The most likely appears to be withdrawing from the Nuclear Non-Proliferation Treaty.
This would mean the end of international inspections of Iran's nuclear facilities and the chance for Iran to take whatever stockpile of enriched uranium remains and race covertly for a bomb.
This scenario is the worst outcome for nuclear control advocates, who supported the previous 2015 deal (the Joint Comprehensive Plan Of Action) between the US, European nations and Iran that limited Iran's nuclear program in exchange for sanctions relief, before it was unilaterally torn up by President Donald Trump in his first term, at the urging of Israel.
In terms of direct retaliation, Iran could do three things.
The first option would be to attack US bases, jets and ships in the Gulf.
This would immediately trigger further US attacks, and not just on military sites.
The killing of US personnel could prompt the Trump administration to directly strike the Islamic regime, something it says it is not (yet) trying to do.
The second option would be for Iranian proxy groups, particularly the Shia militias in Iraq, to attack US bases there and in Syria.
These bases are far smaller, have seen significant troop withdrawals recently and have weathered previous rounds of "tit-for-tat" strikes from the militias in retaliation for things like the US assassination of Iranian general Qassem Soleimani.

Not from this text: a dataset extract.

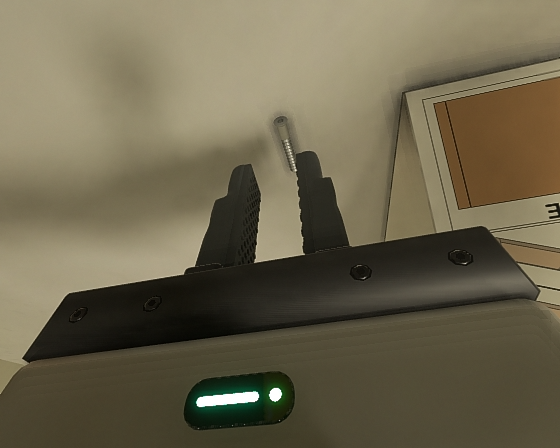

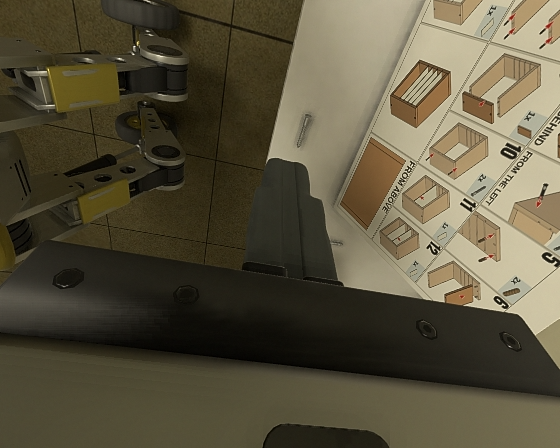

This is a less-escalatory approach and may still occur. But the US is preparing to vacate those bases anyway, something Iran wants, and striking them could still trigger the kind of direct retribution it seeks to avoid.

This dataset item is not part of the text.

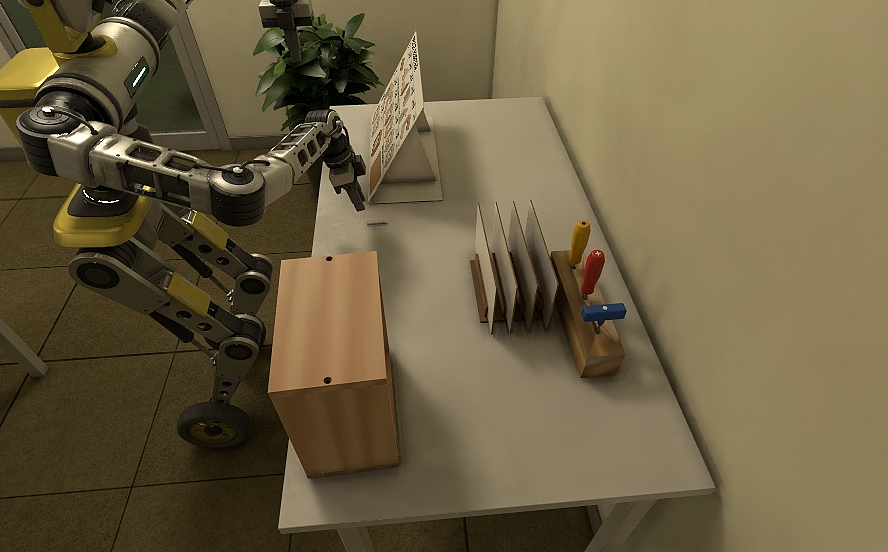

The Houthi rebels in Yemen have, however, said they will resume attacks on US shipping in the Red Sea, something they had foregone recently as part of a de-escalation agreement with Washington.

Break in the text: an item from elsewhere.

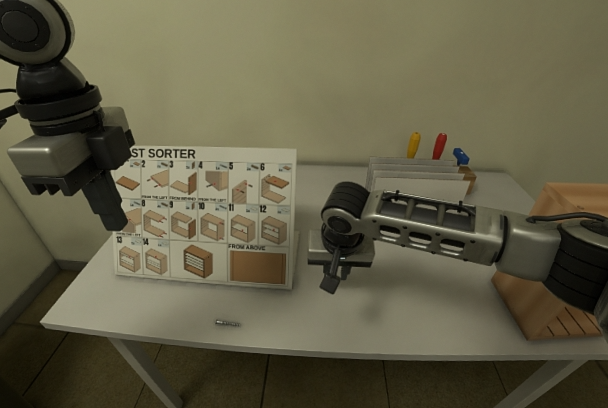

These groups could be part of a longer-term plan for asymmetric warfare that could also involve terrorist attacks in the West, as Hezbollah has been accused of carrying out in the past.
Iran's third option, striking oil and gas infrastructure in the Gulf states, would create more enemies for Iran and strengthen the argument that it is a destabilising influence in the region.
It would also set back the warming relations Iran has been enjoying with major rivals like Saudi Arabia.
Iran may choose to selectively disrupt shipping through the Strait of Hormuz, blocking oil tankers bound for Europe, for example, which avoids angering its ally China while inflicting some economic pain on the West.
Iran's parliament has already approved a naval blockade of the strait.
No matter what, Iran's regime sits on the precipice of collapse — its leaders are dead, have fled or are in hiding.
The extent of the damage to nuclear sites is unknown but Iran's investments of hundreds of billions of dollars and decades of work have been set back and look to be far from paying off.
It would be a great irony if the project that was intended to protect the Islamic Republic becomes the catalyst for its collapse.
The best-case scenario for Iran's leadership is to weather Israel's campaign, re-assert domestic control and start prosecuting the case internationally that Israel and the US are dangerous, unrestrained threats to the region.
There will be receptive ears — many countries are unnerved to see Israel deciding it can unleash massive force against whomever it chooses, and that the US will rush to join it.
The risks for Iran's opponents rise the longer the campaign goes.
The US should be wary of mission creep and further entanglement in another costly, messy Middle Eastern "forever war", after the embarrassment of Afghanistan, the sectarian nightmare of Iraq, the scandals of Libya and the horrors of Syria.
The big question now is whether Israel's ongoing campaign — now starting to target the IRGC as well — will lead to regime collapse.
Iranians have now seen how weak their unpopular and repressive government is.
They haven't broadly welcomed Israeli strikes and a popular uprising would still come with enormous risks from the elements of the IRGC that have brutally crushed previous protest movements.
In past crises, the clerical regime has prioritised its survival above all else.
We don't know what it will do inside Iran if its grip starts to slip.